No one knows why a 48-year-old man, about 250 kilos in weight and with a history of mental health problems, who had not stepped on the street for years, had to end up calling for help while lying for days on the floor of his apartment without eating or drinking, among tons of waste and garbage. Alejandro B. lived alone in El Prat de Llobregat (Barcelona) and was rescued on Thursday by firefighters and an excavator after calling the emergency service: "I am not well," he said. Neither the City Council nor Health followed his trail since 2015, when the municipal social services closed his file and stopped collecting his medicines, despite the alerts of the neighbors.
What went wrong so that someone who entered the radar of social services in 2003 ended up living in his own excrement 20 years later? "This is a very particular case, but it raises the need to integrate the intervention of the various services of the administration, especially in social and health issues," claims Mariona Puigdellívol, general director of Entitats Catalanes d'Acció Social (ECAS). The Generalitat approved in February the deployment of Integrated Social and Health Care, which aims precisely to avoid cases like this and group two areas that traditionally work in a fragmented way. "In this way we guarantee that someone raises the alarm," Puigdellívol defends.

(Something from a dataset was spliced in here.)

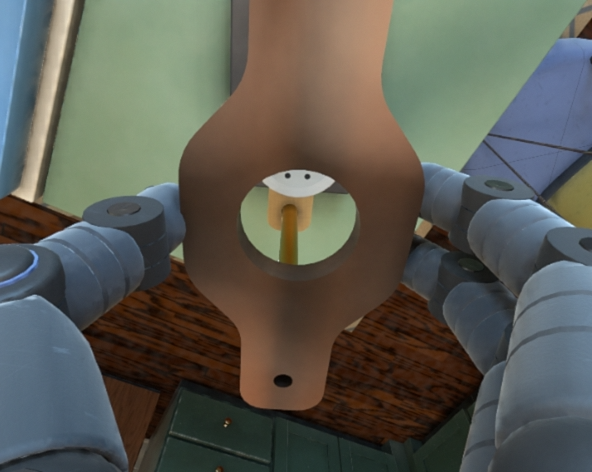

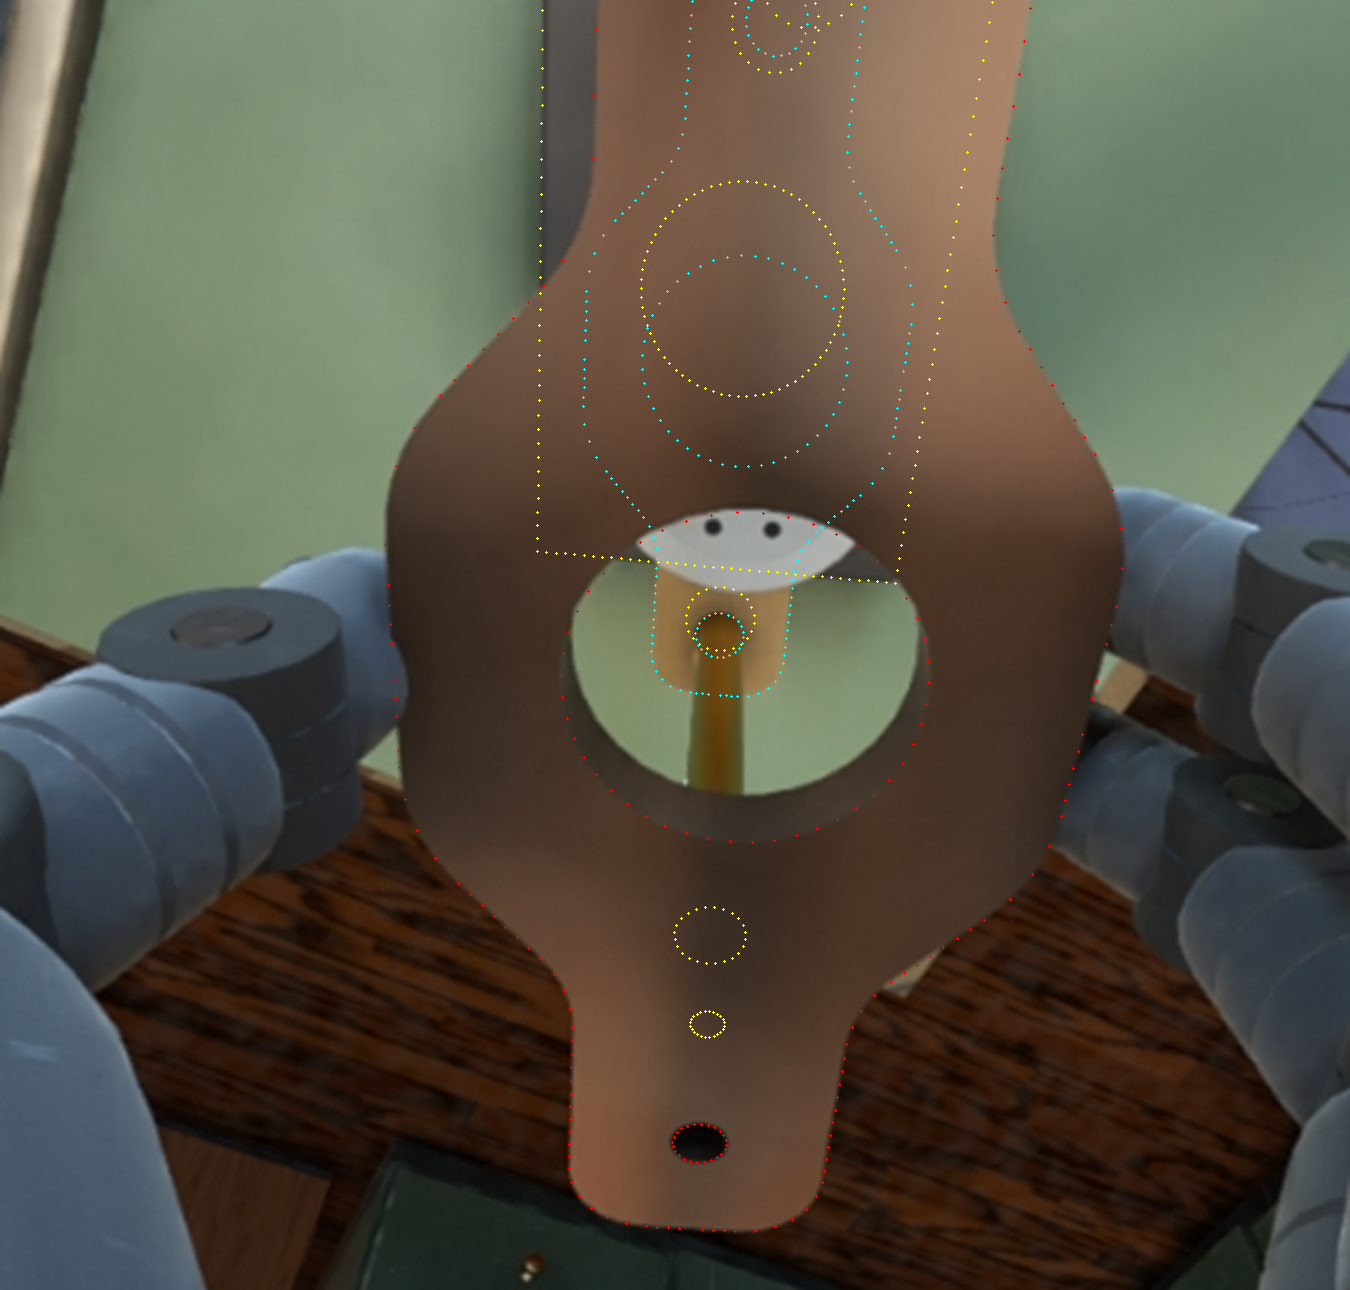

Firefighters rescue a man of 250 kilos trapped among the garbage in his apartment in El Prat
The City Council defends that in recent years it did not obtain enough information to reopen the file, closed in 2015. "There were no indications," argues Arnau Garcia, head of social and community action in El Prat. "He does not make any demands and we do not receive information that alerts us to a serious case." When the emergency services appeared three times at his house between 2018 and 2022 alerted by neighbors, who claimed not to know anything about him, the alarm was not activated because the man assured by phone that he was fine. "The most complicated thing is to detect the cases that require help," Garcia continues. Nor was any protocol activated in Health when Alejandro B. stopped collecting his medications.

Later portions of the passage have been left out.